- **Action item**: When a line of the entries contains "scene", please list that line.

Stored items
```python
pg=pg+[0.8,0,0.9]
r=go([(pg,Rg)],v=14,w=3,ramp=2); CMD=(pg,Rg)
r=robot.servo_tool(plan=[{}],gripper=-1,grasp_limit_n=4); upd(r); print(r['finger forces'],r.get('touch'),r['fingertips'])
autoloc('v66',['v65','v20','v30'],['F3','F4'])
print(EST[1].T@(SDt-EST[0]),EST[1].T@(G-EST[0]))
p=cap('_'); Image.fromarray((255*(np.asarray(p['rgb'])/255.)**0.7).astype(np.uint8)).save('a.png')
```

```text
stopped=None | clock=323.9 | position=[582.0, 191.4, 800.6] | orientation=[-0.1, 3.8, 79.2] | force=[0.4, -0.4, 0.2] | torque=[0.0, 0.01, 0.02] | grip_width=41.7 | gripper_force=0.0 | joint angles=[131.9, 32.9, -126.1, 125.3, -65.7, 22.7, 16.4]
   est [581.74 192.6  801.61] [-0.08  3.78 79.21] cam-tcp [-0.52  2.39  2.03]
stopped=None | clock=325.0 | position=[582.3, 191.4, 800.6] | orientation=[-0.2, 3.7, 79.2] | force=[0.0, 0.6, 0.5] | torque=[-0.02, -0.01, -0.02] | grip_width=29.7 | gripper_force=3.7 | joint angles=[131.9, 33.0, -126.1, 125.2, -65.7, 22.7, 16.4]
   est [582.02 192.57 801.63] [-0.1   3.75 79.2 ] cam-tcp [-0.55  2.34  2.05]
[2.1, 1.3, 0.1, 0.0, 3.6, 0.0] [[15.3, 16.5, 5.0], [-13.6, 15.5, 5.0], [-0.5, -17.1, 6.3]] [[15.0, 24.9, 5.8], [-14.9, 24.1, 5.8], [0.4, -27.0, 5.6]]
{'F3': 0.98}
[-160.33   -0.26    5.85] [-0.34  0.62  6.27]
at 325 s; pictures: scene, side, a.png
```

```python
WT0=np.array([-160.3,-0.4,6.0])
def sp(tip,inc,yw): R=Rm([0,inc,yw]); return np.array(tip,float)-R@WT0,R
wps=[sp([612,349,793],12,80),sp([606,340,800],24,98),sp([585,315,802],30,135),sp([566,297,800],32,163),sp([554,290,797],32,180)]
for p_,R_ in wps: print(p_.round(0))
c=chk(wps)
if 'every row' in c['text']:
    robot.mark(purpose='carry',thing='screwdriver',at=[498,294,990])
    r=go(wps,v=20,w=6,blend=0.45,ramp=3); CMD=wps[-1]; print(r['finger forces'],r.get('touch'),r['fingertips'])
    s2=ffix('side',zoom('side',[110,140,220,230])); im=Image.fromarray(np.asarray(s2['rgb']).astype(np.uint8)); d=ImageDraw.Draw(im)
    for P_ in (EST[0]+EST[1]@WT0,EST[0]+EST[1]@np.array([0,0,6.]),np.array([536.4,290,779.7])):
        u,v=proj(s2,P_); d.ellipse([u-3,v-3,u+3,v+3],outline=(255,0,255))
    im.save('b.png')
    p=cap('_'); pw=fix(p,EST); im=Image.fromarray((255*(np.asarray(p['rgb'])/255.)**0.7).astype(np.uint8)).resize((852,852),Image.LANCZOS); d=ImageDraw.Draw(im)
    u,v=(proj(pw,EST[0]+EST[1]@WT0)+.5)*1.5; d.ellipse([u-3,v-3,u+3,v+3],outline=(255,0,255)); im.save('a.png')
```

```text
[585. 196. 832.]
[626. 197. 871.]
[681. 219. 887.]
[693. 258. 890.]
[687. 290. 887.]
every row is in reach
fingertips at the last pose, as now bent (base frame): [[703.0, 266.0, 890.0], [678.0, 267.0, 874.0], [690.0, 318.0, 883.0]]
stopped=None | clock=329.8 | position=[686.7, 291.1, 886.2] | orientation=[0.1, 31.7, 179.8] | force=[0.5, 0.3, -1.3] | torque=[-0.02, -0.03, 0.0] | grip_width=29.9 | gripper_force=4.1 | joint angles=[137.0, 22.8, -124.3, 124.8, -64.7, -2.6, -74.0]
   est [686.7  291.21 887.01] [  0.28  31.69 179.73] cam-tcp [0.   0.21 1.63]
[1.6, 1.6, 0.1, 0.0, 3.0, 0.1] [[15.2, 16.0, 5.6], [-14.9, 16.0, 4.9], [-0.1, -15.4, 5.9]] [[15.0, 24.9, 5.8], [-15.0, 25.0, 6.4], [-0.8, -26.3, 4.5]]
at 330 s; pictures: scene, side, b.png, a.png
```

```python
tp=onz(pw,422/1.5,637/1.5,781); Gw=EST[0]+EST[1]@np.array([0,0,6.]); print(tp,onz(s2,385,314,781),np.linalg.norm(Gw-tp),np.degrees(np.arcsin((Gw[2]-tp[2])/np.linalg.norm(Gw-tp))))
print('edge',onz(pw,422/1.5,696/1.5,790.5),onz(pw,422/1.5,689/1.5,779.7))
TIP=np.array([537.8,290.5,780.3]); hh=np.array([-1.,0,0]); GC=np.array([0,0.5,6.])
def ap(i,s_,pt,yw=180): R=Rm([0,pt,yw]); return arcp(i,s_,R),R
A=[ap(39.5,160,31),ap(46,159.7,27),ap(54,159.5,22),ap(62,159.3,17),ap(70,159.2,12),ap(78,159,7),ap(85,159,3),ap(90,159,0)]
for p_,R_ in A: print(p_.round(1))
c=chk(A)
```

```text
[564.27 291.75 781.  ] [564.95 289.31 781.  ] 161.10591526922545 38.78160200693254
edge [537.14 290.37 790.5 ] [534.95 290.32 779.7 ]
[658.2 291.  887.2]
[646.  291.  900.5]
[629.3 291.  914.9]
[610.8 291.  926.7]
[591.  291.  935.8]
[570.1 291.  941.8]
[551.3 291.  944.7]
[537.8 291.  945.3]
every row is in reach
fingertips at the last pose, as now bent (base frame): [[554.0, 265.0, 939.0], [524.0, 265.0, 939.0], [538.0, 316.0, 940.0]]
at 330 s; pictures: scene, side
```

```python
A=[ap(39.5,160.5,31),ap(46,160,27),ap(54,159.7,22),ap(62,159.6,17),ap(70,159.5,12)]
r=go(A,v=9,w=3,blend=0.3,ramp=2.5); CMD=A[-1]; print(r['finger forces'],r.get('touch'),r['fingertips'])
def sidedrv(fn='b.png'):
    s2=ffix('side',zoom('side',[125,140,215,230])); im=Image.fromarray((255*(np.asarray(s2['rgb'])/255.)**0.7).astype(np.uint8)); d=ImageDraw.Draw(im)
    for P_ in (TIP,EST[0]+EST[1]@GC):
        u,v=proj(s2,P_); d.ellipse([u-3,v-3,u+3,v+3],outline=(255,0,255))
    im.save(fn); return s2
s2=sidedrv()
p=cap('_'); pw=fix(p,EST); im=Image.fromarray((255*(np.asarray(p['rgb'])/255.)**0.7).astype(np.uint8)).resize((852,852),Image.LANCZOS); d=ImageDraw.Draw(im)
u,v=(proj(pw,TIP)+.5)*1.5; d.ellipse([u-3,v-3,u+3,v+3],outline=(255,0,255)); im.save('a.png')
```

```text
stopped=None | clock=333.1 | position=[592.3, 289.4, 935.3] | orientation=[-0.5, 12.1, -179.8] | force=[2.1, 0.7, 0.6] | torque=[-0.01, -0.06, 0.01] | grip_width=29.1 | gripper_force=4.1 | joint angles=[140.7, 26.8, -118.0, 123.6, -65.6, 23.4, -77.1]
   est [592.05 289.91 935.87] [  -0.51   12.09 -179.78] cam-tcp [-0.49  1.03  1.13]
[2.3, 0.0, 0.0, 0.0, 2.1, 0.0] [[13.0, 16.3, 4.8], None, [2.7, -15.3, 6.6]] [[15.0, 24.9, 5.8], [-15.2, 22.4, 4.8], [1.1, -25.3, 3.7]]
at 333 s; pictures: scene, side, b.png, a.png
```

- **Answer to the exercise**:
at 325 s; pictures: scene, side, a.png
at 330 s; pictures: scene, side, b.png, a.png
at 330 s; pictures: scene, side
at 333 s; pictures: scene, side, b.png, a.png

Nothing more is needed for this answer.